Der CDU-Fraktionschef fügte hinzu: «Wir wollen keinen bundesweiten Flickenteppich. Aus all diesen Gründen ist eine Lkw-Maut zum jetzigen Zeitpunkt überhaupt kein Thema. Wenn sich die Zeiten ändern, werden wir die Einführung der Lkw-Maut auf Landes- und Bundesstraßen in der zweite Hälfte der Legislaturperiode prüfen.» Bis dahin solle Hermann in der Verkehrsministerkonferenz weiter für eine bundesweite einheitliche Regelung werben. «Dann bleibt uns auch Zeit, um über Lösungen für den Güterverkehr nachzudenken.

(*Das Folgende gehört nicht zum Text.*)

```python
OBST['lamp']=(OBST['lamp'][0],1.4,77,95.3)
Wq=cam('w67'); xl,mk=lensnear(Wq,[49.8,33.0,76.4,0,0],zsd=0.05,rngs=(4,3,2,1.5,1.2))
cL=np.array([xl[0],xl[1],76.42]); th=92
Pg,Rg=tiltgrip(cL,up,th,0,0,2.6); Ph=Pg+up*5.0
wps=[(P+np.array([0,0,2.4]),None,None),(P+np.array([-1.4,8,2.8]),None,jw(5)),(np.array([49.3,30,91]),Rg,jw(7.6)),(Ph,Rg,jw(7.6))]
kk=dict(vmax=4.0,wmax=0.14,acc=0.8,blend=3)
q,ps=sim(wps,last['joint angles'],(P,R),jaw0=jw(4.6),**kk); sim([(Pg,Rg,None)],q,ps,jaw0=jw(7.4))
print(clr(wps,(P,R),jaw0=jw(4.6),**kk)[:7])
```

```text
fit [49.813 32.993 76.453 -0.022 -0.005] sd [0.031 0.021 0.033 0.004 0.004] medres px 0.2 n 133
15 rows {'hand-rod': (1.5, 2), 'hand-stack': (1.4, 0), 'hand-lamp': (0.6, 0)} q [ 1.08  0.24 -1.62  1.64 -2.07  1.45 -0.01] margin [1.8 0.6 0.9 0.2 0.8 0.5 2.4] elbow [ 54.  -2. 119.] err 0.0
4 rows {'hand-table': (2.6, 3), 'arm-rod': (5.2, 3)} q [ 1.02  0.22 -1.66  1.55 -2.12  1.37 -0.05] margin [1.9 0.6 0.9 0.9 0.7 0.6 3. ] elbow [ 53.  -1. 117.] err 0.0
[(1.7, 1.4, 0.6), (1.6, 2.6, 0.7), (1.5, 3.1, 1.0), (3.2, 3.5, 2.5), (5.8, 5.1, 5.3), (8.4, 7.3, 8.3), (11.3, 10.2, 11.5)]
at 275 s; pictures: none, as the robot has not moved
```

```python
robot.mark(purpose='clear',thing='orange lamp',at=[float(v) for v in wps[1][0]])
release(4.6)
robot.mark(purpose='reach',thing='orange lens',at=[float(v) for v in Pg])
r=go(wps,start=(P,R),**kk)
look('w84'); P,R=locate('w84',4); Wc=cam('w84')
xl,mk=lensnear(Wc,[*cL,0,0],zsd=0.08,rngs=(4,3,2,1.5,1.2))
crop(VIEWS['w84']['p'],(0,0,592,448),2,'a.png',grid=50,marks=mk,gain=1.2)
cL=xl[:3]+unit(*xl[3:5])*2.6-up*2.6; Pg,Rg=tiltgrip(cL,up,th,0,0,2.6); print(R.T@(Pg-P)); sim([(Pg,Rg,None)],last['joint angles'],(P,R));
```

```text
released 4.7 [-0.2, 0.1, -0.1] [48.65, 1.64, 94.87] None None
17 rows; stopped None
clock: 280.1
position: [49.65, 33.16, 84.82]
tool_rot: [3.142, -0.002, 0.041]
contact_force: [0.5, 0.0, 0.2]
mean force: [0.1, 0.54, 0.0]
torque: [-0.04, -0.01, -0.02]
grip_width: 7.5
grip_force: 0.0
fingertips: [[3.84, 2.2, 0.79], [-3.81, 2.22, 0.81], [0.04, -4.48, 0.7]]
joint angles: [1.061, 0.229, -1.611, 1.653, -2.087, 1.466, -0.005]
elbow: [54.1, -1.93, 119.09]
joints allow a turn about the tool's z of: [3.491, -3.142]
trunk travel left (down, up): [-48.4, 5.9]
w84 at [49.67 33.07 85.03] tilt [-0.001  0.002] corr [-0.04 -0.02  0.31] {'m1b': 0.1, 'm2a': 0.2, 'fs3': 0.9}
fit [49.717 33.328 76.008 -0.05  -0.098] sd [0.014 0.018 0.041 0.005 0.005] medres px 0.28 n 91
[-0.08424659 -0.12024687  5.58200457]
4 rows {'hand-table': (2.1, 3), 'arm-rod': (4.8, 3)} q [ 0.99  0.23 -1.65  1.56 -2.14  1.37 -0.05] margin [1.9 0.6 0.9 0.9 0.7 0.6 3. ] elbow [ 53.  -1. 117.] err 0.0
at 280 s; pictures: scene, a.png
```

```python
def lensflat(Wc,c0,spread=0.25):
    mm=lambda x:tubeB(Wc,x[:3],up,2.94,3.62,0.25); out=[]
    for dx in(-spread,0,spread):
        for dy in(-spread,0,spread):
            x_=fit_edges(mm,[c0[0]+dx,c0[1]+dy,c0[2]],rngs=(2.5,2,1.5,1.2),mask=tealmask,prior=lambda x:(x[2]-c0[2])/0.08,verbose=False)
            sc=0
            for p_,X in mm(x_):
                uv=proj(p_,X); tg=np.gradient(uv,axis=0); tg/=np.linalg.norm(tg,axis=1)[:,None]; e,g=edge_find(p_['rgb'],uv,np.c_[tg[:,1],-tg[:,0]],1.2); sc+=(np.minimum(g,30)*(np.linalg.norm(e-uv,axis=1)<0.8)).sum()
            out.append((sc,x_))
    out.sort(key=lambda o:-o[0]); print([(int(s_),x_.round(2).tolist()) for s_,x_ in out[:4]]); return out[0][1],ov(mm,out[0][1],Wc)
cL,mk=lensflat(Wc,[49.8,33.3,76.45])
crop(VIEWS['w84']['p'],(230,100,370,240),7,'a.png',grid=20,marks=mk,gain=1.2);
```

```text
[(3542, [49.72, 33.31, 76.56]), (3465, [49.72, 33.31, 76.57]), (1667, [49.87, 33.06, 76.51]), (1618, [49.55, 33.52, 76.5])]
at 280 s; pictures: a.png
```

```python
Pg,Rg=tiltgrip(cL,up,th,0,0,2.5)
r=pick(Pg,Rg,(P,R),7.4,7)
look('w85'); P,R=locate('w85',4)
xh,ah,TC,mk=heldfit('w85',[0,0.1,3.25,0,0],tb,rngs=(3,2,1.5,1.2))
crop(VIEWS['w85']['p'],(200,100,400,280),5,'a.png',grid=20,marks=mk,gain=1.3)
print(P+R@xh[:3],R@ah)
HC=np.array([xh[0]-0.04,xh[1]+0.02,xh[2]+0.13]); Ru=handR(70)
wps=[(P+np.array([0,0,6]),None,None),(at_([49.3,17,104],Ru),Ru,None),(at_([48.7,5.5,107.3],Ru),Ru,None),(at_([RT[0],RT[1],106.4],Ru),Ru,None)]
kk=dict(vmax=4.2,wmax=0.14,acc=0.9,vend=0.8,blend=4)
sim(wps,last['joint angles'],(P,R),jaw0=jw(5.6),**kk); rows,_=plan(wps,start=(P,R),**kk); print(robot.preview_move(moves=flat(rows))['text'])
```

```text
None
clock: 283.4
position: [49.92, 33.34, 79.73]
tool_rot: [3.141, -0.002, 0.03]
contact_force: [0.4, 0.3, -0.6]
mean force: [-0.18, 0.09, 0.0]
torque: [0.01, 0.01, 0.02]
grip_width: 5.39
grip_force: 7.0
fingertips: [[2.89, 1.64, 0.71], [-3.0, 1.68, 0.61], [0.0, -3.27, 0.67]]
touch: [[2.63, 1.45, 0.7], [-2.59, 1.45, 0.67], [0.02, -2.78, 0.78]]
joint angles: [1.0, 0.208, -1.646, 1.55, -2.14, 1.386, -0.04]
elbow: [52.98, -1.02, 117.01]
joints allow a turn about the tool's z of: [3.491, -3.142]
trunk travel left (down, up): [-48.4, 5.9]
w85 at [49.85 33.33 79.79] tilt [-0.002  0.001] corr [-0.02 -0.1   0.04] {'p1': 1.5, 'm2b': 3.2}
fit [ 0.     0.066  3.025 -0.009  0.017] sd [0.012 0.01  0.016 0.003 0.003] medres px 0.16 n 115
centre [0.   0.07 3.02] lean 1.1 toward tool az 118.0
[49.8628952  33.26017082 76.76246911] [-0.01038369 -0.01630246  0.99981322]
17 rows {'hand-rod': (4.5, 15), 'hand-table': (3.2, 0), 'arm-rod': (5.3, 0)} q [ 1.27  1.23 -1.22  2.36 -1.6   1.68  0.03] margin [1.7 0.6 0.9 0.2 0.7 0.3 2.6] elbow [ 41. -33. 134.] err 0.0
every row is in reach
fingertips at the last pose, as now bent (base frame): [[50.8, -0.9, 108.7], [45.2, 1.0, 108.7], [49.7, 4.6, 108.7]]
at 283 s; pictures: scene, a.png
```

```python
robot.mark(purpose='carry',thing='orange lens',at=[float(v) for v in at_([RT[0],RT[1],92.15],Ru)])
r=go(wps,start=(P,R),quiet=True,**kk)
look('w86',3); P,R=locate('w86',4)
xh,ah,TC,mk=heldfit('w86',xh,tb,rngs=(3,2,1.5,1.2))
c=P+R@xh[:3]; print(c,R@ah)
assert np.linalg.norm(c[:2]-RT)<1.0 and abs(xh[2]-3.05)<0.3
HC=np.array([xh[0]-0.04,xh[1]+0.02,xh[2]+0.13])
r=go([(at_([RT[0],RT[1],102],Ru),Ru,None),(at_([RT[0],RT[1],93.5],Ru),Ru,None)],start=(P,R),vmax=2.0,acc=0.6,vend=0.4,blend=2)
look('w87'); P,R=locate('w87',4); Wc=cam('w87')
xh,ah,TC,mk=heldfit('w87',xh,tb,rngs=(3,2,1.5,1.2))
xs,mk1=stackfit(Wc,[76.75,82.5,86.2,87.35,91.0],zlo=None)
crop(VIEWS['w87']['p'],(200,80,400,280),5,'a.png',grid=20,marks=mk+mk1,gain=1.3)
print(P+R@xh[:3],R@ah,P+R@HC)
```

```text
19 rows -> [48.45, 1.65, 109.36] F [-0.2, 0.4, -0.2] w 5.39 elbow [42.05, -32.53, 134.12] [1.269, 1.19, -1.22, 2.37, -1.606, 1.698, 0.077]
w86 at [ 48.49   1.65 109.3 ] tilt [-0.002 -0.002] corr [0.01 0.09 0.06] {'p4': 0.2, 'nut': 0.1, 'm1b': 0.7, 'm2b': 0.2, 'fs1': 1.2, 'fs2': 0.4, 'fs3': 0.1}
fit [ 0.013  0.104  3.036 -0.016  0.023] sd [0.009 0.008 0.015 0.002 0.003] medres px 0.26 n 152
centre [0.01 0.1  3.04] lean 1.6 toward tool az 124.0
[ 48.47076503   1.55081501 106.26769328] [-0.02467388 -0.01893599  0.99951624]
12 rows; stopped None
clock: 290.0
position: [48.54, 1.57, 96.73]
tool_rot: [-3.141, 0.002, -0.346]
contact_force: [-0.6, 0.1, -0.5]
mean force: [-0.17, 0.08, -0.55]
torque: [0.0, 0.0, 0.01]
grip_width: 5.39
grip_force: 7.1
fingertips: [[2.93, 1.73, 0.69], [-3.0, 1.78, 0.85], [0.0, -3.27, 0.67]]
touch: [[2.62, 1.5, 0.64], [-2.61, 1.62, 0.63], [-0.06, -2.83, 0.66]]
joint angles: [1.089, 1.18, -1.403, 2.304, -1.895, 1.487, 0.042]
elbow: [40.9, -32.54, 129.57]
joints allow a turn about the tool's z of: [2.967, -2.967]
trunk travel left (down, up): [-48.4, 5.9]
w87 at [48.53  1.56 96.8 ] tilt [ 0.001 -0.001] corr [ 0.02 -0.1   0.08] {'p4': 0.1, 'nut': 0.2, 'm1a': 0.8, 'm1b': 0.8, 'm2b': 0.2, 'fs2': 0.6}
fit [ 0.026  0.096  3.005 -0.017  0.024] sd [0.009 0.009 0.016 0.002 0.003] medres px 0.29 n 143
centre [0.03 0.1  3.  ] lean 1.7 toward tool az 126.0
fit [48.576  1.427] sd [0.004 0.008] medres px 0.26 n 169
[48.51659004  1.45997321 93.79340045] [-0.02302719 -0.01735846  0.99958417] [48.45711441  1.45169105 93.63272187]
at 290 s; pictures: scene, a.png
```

Gerade im ländlichen Raum gibt es vielerorts keine Alternative zur Straße.»

Minister hält CDU fehlende Solidarität vor

Hermann hielt der Union vor, nicht dafür gesorgt zu haben, dass die anderen Länder im Bundesrat mitziehen bei der Maut. «Die Maut macht Sinn, weil die Straßenbelastung durch Lastwagen hoch ist und wir dringend Geld brauchen, um Straßen und Brücken zu sanieren, aber auch, um die Verlagerung auf klimaneutrale Verkehrsmittel zu finanzieren.» Der Minister ergänzte: «Das Geld ist ja nicht nur fürs Land, sondern wird zur Hälfte auch an die Kommunen gehen.» Vor der Einführung der Lkw-Maut auf Bundesebene habe die Wirtschaft genauso argumentiert. «Und heute ist die Maut selbstverständlich und kein wirtschaftliches Problem.»

FDP ist happy über CDU-Positionierung

FDP-Fraktionschef Hans-Ulrich Rülke lobte dagegen Hagel: «Es ist ein sehr guter Tag für den Wirtschaftsstandort Baden-Württemberg: Minister Hermanns Abkassier-Träume in Gestalt einer Sonder-Maut auf Landesstraßen und auch auf Kreis- und Gemeindestraßen sind zerplatzt wie eine Seifenblase.» Die Lkw-Maut wurde in Deutschland 2005 auf den Bundesautobahnen eingeführt und inzwischen auf alle Bundesstraßen ausgeweitet. Sie gilt für Fahrzeuge ab einem zulässigen Gesamtgewicht von 7,5 Tonnen. Bei einer Ausweitung auf Landes- und Kommunalstraßen rechnet Hermann mit Einnahmen von 200 Millionen Euro im Jahr.